Fiscaliteit wordt gezien als een van de mogelijke maatregelen om de transitie naar een circulaire en klimaatneutrale economie te versnellen. Een heffing op het gebruik van primaire fossiele grondstoffen – vooraan in de keten – wordt gezien als een potentiële maatregel.
In opdracht van het Ministerie van Infrastructuur en Waterstaat heeft Copper8 een verkenning uitgevoerd op de de haalbaarheid en effectiviteit van respectievelijk het afschaffen van de vrijstelling op het niet-energetisch gebruik van aardgas en kolen, en het toepassen van een accijns op het niet-energetisch gebruik van aardolie (primaire fossiele grondstofheffing).
Wanneer we uitgaan van de huidige tarieven die gelden voor het energetisch verbruik, zou het afschaffen van de vrijstellingen voor het niet-energetisch gebruik leiden tot €7,867 miljard aan jaarlijkse belastinginkomsten.
De impact van deze kostprijsverhoging voor de chemische sector in Nederland van 23,3% is geanalyseerd in een EEMRIO model, waarbij we zien dat deze kostprijsverhoging met name prijsverhogende effecten heeft op de chemische en aanverwante industrieën in Nederland en directe buurlanden (België en Duitsland).

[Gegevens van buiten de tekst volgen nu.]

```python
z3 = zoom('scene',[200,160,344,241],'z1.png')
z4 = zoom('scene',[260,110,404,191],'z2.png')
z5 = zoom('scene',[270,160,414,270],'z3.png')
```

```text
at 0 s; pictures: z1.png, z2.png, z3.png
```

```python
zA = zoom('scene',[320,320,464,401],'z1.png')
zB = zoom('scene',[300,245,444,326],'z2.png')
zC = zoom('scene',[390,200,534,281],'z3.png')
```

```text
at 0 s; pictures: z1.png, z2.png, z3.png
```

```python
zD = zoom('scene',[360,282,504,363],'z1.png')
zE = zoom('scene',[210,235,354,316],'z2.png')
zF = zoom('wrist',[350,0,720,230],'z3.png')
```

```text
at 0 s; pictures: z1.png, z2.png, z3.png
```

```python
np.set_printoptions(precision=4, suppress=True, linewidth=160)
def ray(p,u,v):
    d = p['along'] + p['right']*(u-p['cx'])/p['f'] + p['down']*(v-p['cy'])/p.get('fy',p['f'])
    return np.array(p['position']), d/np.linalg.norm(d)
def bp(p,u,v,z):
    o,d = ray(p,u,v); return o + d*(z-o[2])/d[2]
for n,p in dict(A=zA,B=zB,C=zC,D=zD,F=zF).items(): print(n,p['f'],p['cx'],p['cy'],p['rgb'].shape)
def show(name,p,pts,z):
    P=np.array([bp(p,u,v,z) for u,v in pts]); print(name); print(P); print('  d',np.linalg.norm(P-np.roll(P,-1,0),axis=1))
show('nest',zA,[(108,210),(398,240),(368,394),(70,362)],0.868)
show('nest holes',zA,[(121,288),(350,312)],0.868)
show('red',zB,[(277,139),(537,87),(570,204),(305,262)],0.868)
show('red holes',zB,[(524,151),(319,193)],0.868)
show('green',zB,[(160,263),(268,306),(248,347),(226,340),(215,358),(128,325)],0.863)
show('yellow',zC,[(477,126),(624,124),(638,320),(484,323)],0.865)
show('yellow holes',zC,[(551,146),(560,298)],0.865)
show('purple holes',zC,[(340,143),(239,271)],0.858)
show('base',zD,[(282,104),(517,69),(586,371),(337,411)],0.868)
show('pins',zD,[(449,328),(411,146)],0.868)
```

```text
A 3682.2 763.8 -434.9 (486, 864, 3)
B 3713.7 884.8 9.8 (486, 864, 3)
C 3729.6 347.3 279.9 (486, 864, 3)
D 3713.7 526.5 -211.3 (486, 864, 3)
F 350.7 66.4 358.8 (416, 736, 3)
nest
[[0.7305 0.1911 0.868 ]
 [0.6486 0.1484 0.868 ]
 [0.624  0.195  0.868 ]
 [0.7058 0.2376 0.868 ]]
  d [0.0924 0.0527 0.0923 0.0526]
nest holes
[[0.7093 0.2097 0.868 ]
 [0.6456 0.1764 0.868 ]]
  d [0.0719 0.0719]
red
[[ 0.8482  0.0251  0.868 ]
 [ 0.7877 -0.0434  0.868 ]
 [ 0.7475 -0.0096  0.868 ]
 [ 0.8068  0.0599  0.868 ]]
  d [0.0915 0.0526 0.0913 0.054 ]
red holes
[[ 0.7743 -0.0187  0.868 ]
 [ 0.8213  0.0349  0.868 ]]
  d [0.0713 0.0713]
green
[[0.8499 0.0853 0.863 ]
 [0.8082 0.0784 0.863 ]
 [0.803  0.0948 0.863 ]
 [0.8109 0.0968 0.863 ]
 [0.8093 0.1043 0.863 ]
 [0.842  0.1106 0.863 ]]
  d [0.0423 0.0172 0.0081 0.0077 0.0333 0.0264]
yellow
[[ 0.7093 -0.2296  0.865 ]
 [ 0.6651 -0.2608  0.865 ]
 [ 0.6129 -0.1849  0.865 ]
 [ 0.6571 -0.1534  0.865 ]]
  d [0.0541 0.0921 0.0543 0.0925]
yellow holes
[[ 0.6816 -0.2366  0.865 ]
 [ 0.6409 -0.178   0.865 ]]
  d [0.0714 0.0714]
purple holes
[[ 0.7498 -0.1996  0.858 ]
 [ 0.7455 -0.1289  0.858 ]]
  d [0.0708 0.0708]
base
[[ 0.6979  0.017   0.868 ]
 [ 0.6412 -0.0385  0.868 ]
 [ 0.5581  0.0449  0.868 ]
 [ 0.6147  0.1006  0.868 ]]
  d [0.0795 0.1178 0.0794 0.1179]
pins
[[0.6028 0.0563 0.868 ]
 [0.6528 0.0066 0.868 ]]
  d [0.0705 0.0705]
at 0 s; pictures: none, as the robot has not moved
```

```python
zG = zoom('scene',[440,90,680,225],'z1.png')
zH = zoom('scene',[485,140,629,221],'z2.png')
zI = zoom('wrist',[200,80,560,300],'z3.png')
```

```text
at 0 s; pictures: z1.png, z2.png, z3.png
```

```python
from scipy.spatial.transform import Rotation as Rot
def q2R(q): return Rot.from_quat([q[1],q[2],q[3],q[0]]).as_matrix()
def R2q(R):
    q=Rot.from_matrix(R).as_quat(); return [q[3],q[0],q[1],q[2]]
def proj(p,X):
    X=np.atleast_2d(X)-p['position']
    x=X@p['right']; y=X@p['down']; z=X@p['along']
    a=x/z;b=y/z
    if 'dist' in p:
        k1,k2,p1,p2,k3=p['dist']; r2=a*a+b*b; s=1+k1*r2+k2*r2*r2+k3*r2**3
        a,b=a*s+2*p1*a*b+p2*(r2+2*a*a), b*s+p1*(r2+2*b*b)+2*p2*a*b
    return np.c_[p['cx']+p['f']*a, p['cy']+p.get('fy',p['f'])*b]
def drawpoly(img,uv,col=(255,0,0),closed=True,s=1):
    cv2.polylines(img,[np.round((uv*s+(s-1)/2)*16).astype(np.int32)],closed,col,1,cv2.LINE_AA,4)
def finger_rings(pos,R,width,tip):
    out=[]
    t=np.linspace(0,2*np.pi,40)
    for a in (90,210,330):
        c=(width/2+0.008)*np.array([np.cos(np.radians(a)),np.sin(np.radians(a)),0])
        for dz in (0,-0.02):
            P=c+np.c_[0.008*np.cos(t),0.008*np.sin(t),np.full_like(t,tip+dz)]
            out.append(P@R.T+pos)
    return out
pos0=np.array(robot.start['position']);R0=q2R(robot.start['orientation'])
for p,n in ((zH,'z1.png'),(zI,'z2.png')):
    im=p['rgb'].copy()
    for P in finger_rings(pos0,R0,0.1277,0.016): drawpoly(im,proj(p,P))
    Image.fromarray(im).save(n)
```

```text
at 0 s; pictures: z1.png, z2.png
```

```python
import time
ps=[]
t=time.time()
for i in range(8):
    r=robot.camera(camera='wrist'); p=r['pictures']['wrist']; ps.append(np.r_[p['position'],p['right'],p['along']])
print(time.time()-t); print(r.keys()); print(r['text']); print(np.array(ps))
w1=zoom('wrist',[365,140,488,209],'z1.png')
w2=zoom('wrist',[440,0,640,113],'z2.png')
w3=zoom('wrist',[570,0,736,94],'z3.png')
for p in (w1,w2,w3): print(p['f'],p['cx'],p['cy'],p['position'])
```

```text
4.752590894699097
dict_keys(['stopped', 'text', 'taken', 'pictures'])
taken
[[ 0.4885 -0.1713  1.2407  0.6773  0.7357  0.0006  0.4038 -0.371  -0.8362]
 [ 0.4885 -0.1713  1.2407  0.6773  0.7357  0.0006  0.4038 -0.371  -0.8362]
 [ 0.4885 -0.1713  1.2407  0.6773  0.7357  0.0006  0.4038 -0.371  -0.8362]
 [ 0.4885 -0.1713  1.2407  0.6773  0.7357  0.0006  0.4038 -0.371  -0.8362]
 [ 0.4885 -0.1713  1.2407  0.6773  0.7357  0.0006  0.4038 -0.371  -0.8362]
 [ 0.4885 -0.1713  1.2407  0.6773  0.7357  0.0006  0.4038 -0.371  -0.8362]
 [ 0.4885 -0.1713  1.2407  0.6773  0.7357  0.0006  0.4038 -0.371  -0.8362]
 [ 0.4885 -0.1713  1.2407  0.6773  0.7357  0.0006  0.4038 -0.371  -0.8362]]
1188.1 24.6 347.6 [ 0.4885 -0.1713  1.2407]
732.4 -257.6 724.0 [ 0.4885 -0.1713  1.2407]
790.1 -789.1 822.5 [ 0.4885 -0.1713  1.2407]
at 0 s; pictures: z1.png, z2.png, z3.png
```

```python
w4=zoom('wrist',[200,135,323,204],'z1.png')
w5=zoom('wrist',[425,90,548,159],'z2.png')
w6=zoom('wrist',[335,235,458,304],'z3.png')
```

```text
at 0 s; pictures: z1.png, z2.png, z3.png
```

De prijsverhogingen en daaruit voortkomende reductie in vraag leiden tot een reductie van 2,78 Mton aan jaarlijkse CO2-uitstoot. In deze berekening zijn geen substitutie- of weglekeffecten meegenomen.
In dit onderzoek zijn verdiepende verkenningen gedaan voor de effecten van het afschaffen van de vrijstelling van het niet-energetisch gebruik van aardgas op de kunstmestindustrie, en het toepassen van een accijns op het niet-energetisch gebruik van aardolie in het stoomkraakproces voor kunststofproductie. Deze twee sectoren hebben op dit moment het meeste economische baat bij de vrijstellingen voor het niet-energetisch gebruik.
In de sectorale verkenningen zien we dat een primaire fossiele grondstofheffing economische impact heeft op de bestaande industrie; we zien echter ook dat het ontbreken van deze heffing een van de variabelen is die de ontwikkeling van circulaire alternatieven tegenhoudt. Wel zien we dat er zowel door de bestaande industrie als door challengers gewerkt wordt aan alternatieve methoden om respectievelijk kunstmest danwel kunststoffen te produceren. Veel van deze methoden hebben een positief effect op de nationale Klimaatdoelstellingen.
Een primaire fossiele grondstofheffing zal als solitaire maatregel waarschijnlijk onvoldoende effectief zijn; een samenhangende set aan beleidsmaatregelen is nodig. Ook is invoering op Europees niveau een belangrijke randvoorwaarde.